Turmoil in the Church

MALTA
Times of Malta

Wednesday, August 27, 2014 by Martin Scicluna

It has been a great sadness to those who love the Maltese Church to see its dirty linen being exposed so ruthlessly to public gaze. While commentators – outsiders like me – have long spoken of the need for the Maltese Church to renew itself after the debacle of the divorce referendum, those who have been at the forefront of working within the Church to save it from itself have previously held their counsel. As they should.

Loyalty to any leader or organisation is an essential quality. Loyalty should flow upwards to a leader, as well as downwards to subordinates. This does not mean that members of an organisation (including the Church) should not express their views clearly and frankly within it. But when a decision has been reached – even a decision to do nothing – it should be fully supported and public criticism should not then follow. Internal dissent properly expressed is all part of the clash of ideas that are healthy in an organisation.
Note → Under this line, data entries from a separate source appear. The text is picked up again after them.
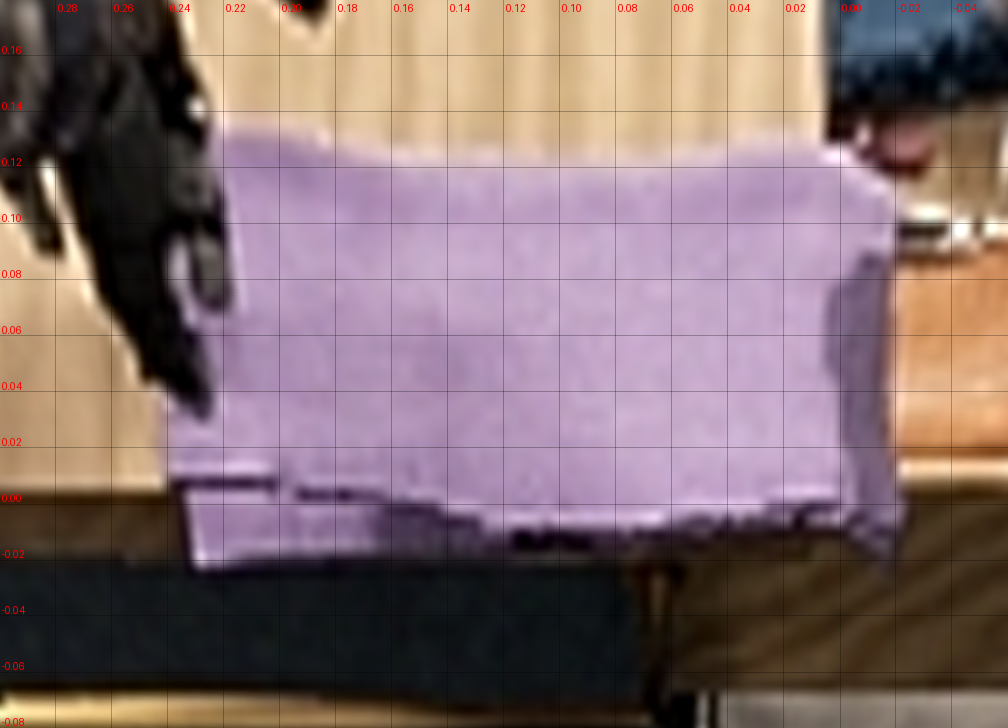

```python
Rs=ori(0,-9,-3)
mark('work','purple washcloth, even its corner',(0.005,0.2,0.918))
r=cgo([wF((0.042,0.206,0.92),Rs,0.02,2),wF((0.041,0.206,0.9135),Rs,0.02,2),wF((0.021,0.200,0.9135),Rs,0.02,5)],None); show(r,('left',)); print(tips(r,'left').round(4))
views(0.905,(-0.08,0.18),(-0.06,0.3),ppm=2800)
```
Public dissent that undermines the leadership, however, is destructive and self-defeating.

For reasons best known to him, one priest, who is also, like me, a commentator on the public scene, felt it incumbent, “as an act of conscience”, to state publicly what most who have been following the Maltese Church for the last few years were well aware of: that the Archbishop was not giving the Church the leadership it desperately needed.

This public act of disloyalty – albeit no doubt well-intentioned – led inevitably to a passionate response from a most respected academic close to the Church, accusing the priest and others of “crucifying” the Archbishop (for English speakers, the word “crucify” here is translated from the Maltese, meaning “dragging the Archbishop through the dirt”). Moreover, he accused the priest who had first broken the story of being driven by local politics: an old-fashioned Nationalist Party agenda which placed him at loggerheads with the Archbishop’s (correct) non-political stance on public issues.